A solution is emerging

For this reason, hydrogen is currently produced primarily from natural gas. For the reasons mentioned above, production from water by means of electrolysis is currently limited to fresh water, which cannot be a permanent solution either, since fresh water is also increasingly threatening to become a scarce resource - and far more than just energy production depends on its existence and availability. But a solution is emerging that, if it can be developed as hoped, could represent a major step forward towards climate-neutral energy sources.

A plea for global cooperation

The hope is pinned on a consortium of scientists from Australia, China and the USA. Under the leadership of the University of Adelaide, a process has now been published with which, according to the study recently published in Nature Energy, natural seawater can be split into oxygen and hydrogen with almost 100 percent efficiency.

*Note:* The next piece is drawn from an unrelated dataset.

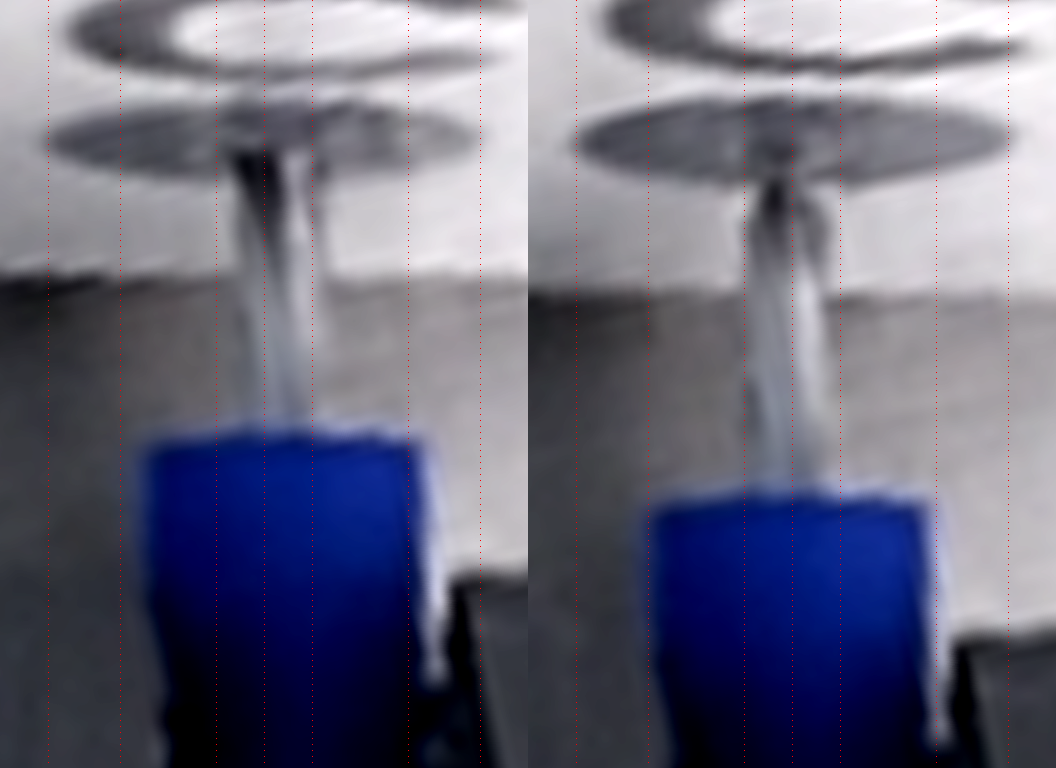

An inexpensive catalyst makes it possible

The basis for this spectacular success is a commercially available electrolysis device and an inexpensive catalyst: cobalt oxide coated with chromium oxide. According to the researchers, they were able to achieve the same performance with this combination as an electrolyser that uses expensive catalysts made of platinum and iridium and is fed with highly purified, deionised water.

And yet danger looms

It must be added, however, that this success has so far only been achieved on a small scale. In the next step, the researchers want to build a larger prototype and at the same time address the peripheral challenges, such as material wear. The aggressive salt water naturally attacks the components of the electrolysis devices much more than purified water. Maintenance costs that are too high in the long run would indeed be capable of shattering the dream of low-cost seawater electrolysis after all, according to the scientists involved. Nevertheless, the team is confident that the larger prototype will be comparably robust as the small one they have been working with so far.

The principle of hope

Should the breakthrough really succeed, the low-cost conversion of seawater to hydrogen could indeed make a significant contribution to mitigating the effects of climate change. Especially since the process can be used wherever there is plenty of sun and salt water, but hardly any fresh water.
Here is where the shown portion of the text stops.